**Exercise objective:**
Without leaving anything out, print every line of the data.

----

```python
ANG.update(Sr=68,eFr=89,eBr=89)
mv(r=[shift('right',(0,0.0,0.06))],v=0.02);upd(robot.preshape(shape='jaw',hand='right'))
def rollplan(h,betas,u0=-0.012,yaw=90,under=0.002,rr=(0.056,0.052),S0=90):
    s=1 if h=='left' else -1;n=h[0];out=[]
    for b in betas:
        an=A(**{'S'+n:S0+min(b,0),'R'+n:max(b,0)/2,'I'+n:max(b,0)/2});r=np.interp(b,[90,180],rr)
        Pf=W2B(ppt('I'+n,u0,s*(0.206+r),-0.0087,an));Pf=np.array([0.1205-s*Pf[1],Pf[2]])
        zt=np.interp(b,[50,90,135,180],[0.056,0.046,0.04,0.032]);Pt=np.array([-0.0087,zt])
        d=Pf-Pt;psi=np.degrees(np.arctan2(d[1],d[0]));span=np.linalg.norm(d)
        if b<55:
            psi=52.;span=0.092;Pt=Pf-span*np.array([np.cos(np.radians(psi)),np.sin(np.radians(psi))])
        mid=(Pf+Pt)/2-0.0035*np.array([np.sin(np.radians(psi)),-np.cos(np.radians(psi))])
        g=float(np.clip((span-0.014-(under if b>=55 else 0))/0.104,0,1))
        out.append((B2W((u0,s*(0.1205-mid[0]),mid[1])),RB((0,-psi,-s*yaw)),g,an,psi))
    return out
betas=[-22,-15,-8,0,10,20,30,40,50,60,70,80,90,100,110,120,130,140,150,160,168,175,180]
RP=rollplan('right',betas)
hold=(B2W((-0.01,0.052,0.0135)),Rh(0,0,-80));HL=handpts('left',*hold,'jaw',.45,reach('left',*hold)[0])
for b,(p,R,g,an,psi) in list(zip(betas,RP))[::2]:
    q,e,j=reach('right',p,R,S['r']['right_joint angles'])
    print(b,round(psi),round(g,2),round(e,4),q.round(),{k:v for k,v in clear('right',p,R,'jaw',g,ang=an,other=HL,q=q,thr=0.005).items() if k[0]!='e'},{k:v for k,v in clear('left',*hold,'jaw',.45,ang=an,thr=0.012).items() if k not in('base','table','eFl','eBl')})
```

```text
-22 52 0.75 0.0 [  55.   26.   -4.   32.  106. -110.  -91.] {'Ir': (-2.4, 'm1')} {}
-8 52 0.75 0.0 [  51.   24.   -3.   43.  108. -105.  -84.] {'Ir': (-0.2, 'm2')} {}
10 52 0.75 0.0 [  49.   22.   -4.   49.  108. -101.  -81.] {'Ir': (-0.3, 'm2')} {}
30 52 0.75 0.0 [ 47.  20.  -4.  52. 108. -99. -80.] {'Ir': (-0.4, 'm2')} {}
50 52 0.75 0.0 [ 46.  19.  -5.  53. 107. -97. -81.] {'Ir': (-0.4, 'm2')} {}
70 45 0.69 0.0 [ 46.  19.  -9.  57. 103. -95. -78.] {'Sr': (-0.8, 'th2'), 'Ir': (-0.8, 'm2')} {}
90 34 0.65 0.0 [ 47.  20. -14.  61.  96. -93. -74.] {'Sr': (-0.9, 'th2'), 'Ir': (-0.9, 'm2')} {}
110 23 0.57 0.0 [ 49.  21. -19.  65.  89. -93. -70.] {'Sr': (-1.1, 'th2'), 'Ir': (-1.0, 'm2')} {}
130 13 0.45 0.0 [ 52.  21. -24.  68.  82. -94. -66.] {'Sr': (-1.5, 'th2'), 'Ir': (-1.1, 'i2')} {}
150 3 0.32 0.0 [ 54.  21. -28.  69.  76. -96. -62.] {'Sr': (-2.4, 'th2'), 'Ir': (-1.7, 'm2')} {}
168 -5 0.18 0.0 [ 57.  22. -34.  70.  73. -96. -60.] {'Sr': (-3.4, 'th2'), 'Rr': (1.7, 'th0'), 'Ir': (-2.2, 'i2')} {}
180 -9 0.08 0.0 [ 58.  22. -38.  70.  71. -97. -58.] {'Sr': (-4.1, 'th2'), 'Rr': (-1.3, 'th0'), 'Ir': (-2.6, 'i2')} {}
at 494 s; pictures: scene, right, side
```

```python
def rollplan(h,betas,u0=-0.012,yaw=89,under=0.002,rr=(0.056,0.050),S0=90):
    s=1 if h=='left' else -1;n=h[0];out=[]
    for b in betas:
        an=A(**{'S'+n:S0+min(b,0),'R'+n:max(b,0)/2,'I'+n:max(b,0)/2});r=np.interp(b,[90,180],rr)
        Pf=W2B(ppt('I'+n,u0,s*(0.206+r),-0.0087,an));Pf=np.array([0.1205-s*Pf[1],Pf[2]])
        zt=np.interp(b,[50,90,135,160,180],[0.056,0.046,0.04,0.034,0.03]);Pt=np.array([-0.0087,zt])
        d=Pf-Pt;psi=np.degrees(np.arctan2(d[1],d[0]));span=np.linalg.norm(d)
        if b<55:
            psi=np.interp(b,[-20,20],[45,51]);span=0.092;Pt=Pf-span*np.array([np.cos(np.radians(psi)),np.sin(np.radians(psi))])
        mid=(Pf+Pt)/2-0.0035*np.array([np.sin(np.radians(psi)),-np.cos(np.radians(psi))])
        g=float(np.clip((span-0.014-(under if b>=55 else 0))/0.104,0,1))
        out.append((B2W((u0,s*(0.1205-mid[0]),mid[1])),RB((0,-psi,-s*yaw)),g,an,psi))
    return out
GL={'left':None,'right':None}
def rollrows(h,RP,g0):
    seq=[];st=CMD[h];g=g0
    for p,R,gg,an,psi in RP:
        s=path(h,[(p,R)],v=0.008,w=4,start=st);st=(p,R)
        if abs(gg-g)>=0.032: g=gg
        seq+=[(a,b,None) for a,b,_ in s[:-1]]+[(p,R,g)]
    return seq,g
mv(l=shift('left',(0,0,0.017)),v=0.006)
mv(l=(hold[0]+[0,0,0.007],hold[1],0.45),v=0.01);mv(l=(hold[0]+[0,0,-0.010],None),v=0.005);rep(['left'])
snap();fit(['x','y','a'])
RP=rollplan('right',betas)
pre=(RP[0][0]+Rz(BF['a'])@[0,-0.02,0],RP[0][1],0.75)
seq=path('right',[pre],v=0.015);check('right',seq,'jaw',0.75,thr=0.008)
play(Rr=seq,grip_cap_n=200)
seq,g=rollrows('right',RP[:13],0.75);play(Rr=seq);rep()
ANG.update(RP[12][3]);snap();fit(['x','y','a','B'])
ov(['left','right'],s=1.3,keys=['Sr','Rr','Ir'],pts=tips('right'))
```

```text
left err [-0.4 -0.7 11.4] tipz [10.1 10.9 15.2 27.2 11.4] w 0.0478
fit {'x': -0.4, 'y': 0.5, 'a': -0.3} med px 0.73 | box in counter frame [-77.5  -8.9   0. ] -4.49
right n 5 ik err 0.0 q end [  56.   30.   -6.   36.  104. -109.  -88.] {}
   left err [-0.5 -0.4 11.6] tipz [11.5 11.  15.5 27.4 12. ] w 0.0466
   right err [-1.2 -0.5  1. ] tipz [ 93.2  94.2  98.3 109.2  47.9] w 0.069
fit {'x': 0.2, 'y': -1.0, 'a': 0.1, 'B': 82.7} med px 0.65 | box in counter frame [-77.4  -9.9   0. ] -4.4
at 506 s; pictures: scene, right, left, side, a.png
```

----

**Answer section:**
```python
ANG.update(Sr=68,eFr=89,eBr=89)
mv(r=[shift('right',(0,0.0,0.06))],v=0.02);upd(robot.preshape(shape='jaw',hand='right'))
def rollplan(h,betas,u0=-0.012,yaw=90,under=0.002,rr=(0.056,0.052),S0=90):
    s=1 if h=='left' else -1;n=h[0];out=[]
    for b in betas:
        an=A(**{'S'+n:S0+min(b,0),'R'+n:max(b,0)/2,'I'+n:max(b,0)/2});r=np.interp(b,[90,180],rr)
        Pf=W2B(ppt('I'+n,u0,s*(0.206+r),-0.0087,an));Pf=np.array([0.1205-s*Pf[1],Pf[2]])
        zt=np.interp(b,[50,90,135,180],[0.056,0.046,0.04,0.032]);Pt=np.array([-0.0087,zt])
        d=Pf-Pt;psi=np.degrees(np.arctan2(d[1],d[0]));span=np.linalg.norm(d)
        if b<55:
            psi=52.;span=0.092;Pt=Pf-span*np.array([np.cos(np.radians(psi)),np.sin(np.radians(psi))])
        mid=(Pf+Pt)/2-0.0035*np.array([np.sin(np.radians(psi)),-np.cos(np.radians(psi))])
        g=float(np.clip((span-0.014-(under if b>=55 else 0))/0.104,0,1))
        out.append((B2W((u0,s*(0.1205-mid[0]),mid[1])),RB((0,-psi,-s*yaw)),g,an,psi))
    return out
betas=[-22,-15,-8,0,10,20,30,40,50,60,70,80,90,100,110,120,130,140,150,160,168,175,180]
RP=rollplan('right',betas)
hold=(B2W((-0.01,0.052,0.0135)),Rh(0,0,-80));HL=handpts('left',*hold,'jaw',.45,reach('left',*hold)[0])
for b,(p,R,g,an,psi) in list(zip(betas,RP))[::2]:
    q,e,j=reach('right',p,R,S['r']['right_joint angles'])
    print(b,round(psi),round(g,2),round(e,4),q.round(),{k:v for k,v in clear('right',p,R,'jaw',g,ang=an,other=HL,q=q,thr=0.005).items() if k[0]!='e'},{k:v for k,v in clear('left',*hold,'jaw',.45,ang=an,thr=0.012).items() if k not in('base','table','eFl','eBl')})
```

```text
-22 52 0.75 0.0 [  55.   26.   -4.   32.  106. -110.  -91.] {'Ir': (-2.4, 'm1')} {}
-8 52 0.75 0.0 [  51.   24.   -3.   43.  108. -105.  -84.] {'Ir': (-0.2, 'm2')} {}
10 52 0.75 0.0 [  49.   22.   -4.   49.  108. -101.  -81.] {'Ir': (-0.3, 'm2')} {}
30 52 0.75 0.0 [ 47.  20.  -4.  52. 108. -99. -80.] {'Ir': (-0.4, 'm2')} {}
50 52 0.75 0.0 [ 46.  19.  -5.  53. 107. -97. -81.] {'Ir': (-0.4, 'm2')} {}
70 45 0.69 0.0 [ 46.  19.  -9.  57. 103. -95. -78.] {'Sr': (-0.8, 'th2'), 'Ir': (-0.8, 'm2')} {}
90 34 0.65 0.0 [ 47.  20. -14.  61.  96. -93. -74.] {'Sr': (-0.9, 'th2'), 'Ir': (-0.9, 'm2')} {}
110 23 0.57 0.0 [ 49.  21. -19.  65.  89. -93. -70.] {'Sr': (-1.1, 'th2'), 'Ir': (-1.0, 'm2')} {}
130 13 0.45 0.0 [ 52.  21. -24.  68.  82. -94. -66.] {'Sr': (-1.5, 'th2'), 'Ir': (-1.1, 'i2')} {}
150 3 0.32 0.0 [ 54.  21. -28.  69.  76. -96. -62.] {'Sr': (-2.4, 'th2'), 'Ir': (-1.7, 'm2')} {}
168 -5 0.18 0.0 [ 57.  22. -34.  70.  73. -96. -60.] {'Sr': (-3.4, 'th2'), 'Rr': (1.7, 'th0'), 'Ir': (-2.2, 'i2')} {}
180 -9 0.08 0.0 [ 58.  22. -38.  70.  71. -97. -58.] {'Sr': (-4.1, 'th2'), 'Rr': (-1.3, 'th0'), 'Ir': (-2.6, 'i2')} {}
at 494 s; pictures: scene, right, side
```

```python
def rollplan(h,betas,u0=-0.012,yaw=89,under=0.002,rr=(0.056,0.050),S0=90):
    s=1 if h=='left' else -1;n=h[0];out=[]
    for b in betas:
        an=A(**{'S'+n:S0+min(b,0),'R'+n:max(b,0)/2,'I'+n:max(b,0)/2});r=np.interp(b,[90,180],rr)
        Pf=W2B(ppt('I'+n,u0,s*(0.206+r),-0.0087,an));Pf=np.array([0.1205-s*Pf[1],Pf[2]])
        zt=np.interp(b,[50,90,135,160,180],[0.056,0.046,0.04,0.034,0.03]);Pt=np.array([-0.0087,zt])
        d=Pf-Pt;psi=np.degrees(np.arctan2(d[1],d[0]));span=np.linalg.norm(d)
        if b<55:
            psi=np.interp(b,[-20,20],[45,51]);span=0.092;Pt=Pf-span*np.array([np.cos(np.radians(psi)),np.sin(np.radians(psi))])
        mid=(Pf+Pt)/2-0.0035*np.array([np.sin(np.radians(psi)),-np.cos(np.radians(psi))])
        g=float(np.clip((span-0.014-(under if b>=55 else 0))/0.104,0,1))
        out.append((B2W((u0,s*(0.1205-mid[0]),mid[1])),RB((0,-psi,-s*yaw)),g,an,psi))
    return out
GL={'left':None,'right':None}
def rollrows(h,RP,g0):
    seq=[];st=CMD[h];g=g0
    for p,R,gg,an,psi in RP:
        s=path(h,[(p,R)],v=0.008,w=4,start=st);st=(p,R)
        if abs(gg-g)>=0.032: g=gg
        seq+=[(a,b,None) for a,b,_ in s[:-1]]+[(p,R,g)]
    return seq,g
mv(l=shift('left',(0,0,0.017)),v=0.006)
mv(l=(hold[0]+[0,0,0.007],hold[1],0.45),v=0.01);mv(l=(hold[0]+[0,0,-0.010],None),v=0.005);rep(['left'])
snap();fit(['x','y','a'])
RP=rollplan('right',betas)
pre=(RP[0][0]+Rz(BF['a'])@[0,-0.02,0],RP[0][1],0.75)
seq=path('right',[pre],v=0.015);check('right',seq,'jaw',0.75,thr=0.008)
play(Rr=seq,grip_cap_n=200)
seq,g=rollrows('right',RP[:13],0.75);play(Rr=seq);rep()
ANG.update(RP[12][3]);snap();fit(['x','y','a','B'])
ov(['left','right'],s=1.3,keys=['Sr','Rr','Ir'],pts=tips('right'))
```

```text
left err [-0.4 -0.7 11.4] tipz [10.1 10.9 15.2 27.2 11.4] w 0.0478
fit {'x': -0.4, 'y': 0.5, 'a': -0.3} med px 0.73 | box in counter frame [-77.5  -8.9   0. ] -4.49
right n 5 ik err 0.0 q end [  56.   30.   -6.   36.  104. -109.  -88.] {}
   left err [-0.5 -0.4 11.6] tipz [11.5 11.  15.5 27.4 12. ] w 0.0466
   right err [-1.2 -0.5  1. ] tipz [ 93.2  94.2  98.3 109.2  47.9] w 0.069
fit {'x': 0.2, 'y': -1.0, 'a': 0.1, 'B': 82.7} med px 0.65 | box in counter frame [-77.4  -9.9   0. ] -4.4
at 506 s; pictures: scene, right, left, side, a.png
```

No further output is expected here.